Dans d’autres cas, la question de fiabilité et des responsabilités est évidemment plus critique. En ce moment, NukkAI travaille avec Google for Good et une ONG humanitaire sur le projet d’une application d’aide aux migrants et aux personnes en situation difficile. Une sorte d’assistant personnel de poche, basé sur le principe de l’IA agentique. Ce modèle reposera entre autres sur l’utilisation de LLM. « Or les LLM n’ont pas de conscience : il faut se méfier de ce avec quoi ils sont nourris, alerte Véronique Ventos.

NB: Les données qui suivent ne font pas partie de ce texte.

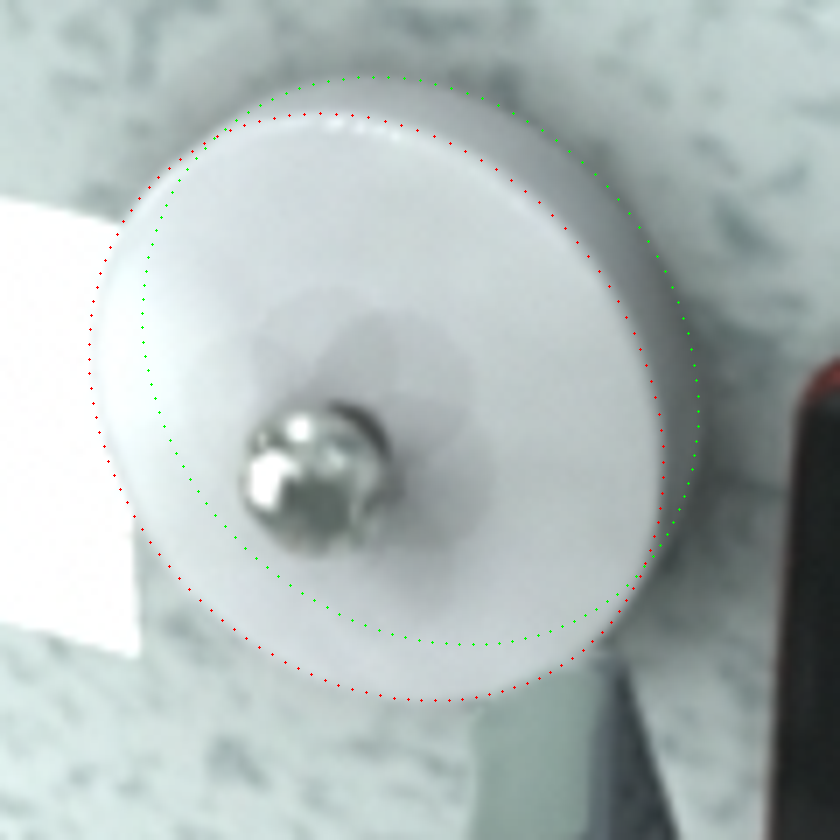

À partir du moment où on leur donne accès à des données très personnelles, et qu’on leur donne en plus le pouvoir de prendre des décisions, il faut plus que jamais encadrer leur utilisation, éduquer ces LLM à ces questionnements. On est en train d’ouvrir mille portes à l’IA dans notre ordinateur, notre smartphone, notre entreprise. On donne cet accès via des personnes qui ne sont pas du tout formées aux IA, et cela va trop vite. Il est primordial de prendre en compte ces nouveaux enjeux liés à l’autonomisation relative des agents. Qu’une IA générative hallucine sur un sujet léger, ce n’est pas très grave. Qu’elle hallucine, vole vos datas et vide vos comptes bancaires, c’est évidemment un autre sujet… Le danger est beaucoup plus fort ! »

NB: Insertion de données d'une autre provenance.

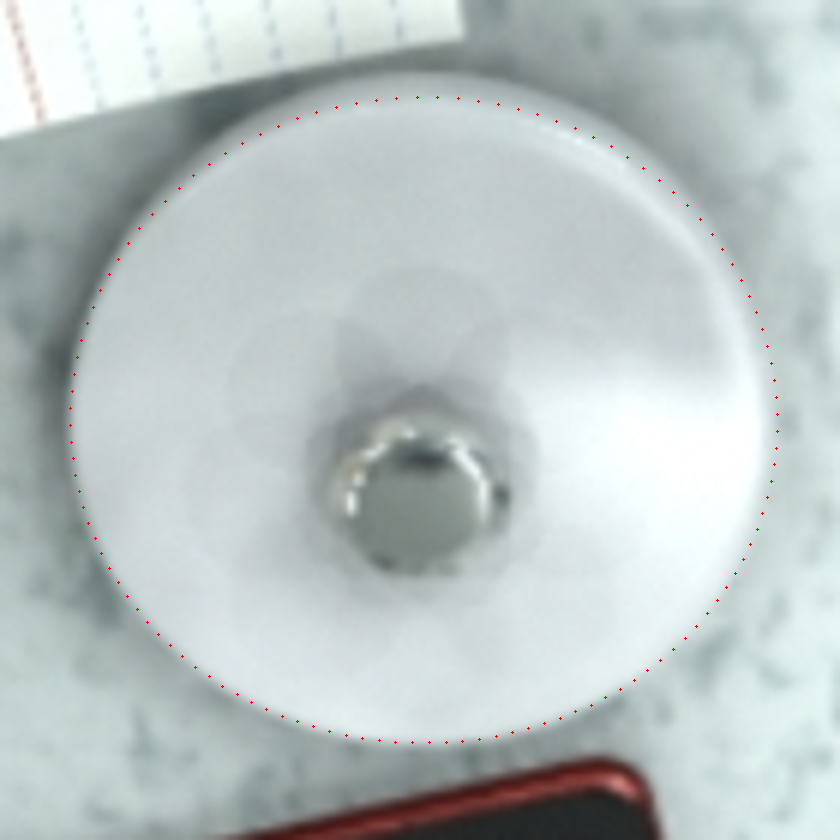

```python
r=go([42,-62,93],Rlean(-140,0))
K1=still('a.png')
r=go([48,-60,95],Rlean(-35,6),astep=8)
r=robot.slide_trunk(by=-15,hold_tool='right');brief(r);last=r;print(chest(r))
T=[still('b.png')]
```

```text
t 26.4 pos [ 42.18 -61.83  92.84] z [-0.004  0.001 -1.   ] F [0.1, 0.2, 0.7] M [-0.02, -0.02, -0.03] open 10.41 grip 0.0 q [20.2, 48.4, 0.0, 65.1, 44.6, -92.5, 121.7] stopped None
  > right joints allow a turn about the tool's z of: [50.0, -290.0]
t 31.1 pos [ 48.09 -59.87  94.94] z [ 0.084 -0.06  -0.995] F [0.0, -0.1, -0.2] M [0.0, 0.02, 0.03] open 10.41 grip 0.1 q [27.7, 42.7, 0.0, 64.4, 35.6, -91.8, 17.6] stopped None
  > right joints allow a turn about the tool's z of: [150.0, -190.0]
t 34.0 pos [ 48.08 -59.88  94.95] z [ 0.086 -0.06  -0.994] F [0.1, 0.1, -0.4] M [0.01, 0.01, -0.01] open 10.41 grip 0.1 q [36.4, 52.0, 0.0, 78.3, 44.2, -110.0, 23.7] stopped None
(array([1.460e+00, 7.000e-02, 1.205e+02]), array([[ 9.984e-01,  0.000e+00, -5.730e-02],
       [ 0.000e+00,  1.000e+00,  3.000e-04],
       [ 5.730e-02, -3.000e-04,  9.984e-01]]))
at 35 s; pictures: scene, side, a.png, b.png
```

Laurent Hassid parle en tout cas d’une « transformation massive des entreprises à venir », à laquelle personne ne pourra véritablement échapper. « Dès lors qu’il y aura une procédure à faire quelque part, un agent le fera ».
Pour lui, les entreprises doivent avoir « le courage de réinventer tous les métiers, et de le faire dès maintenant. » « Il y aura toujours de la peur au début, dit-il, car on a inventé les métiers du tertiaire en se disant qu'eux, ne seraient jamais remplacés par des robots... Mais la question à se poser, c'est de savoir, si nous avions plus de temps à consacrer à des tâches à haute valeur ajoutée, comment pourrions-nous utiliser les agents pour paradoxalement, amplifier la dimension humaine dans les entreprises sur d'autres postes ? »
Il nous prépare à ce changement « presque anthropologique ». « Pour la première fois de l'histoire, la machine crée quelque chose. Certains experts diront que ce n'est pas de la création pure, que l'humain est derrière, et c'est vrai, mais on s'en approche tellement... Même ce qu'on nomme hallucinations finalement, n'est-ce pas la preuve que l'IA sait désormais être créative ? N'est-ce pas la preuve qu'elle ne fait plus que restituer, mais qu'elle peut désormais suggérer de nouvelles choses ? On pourra alors la voir véritablement comme un copilote. »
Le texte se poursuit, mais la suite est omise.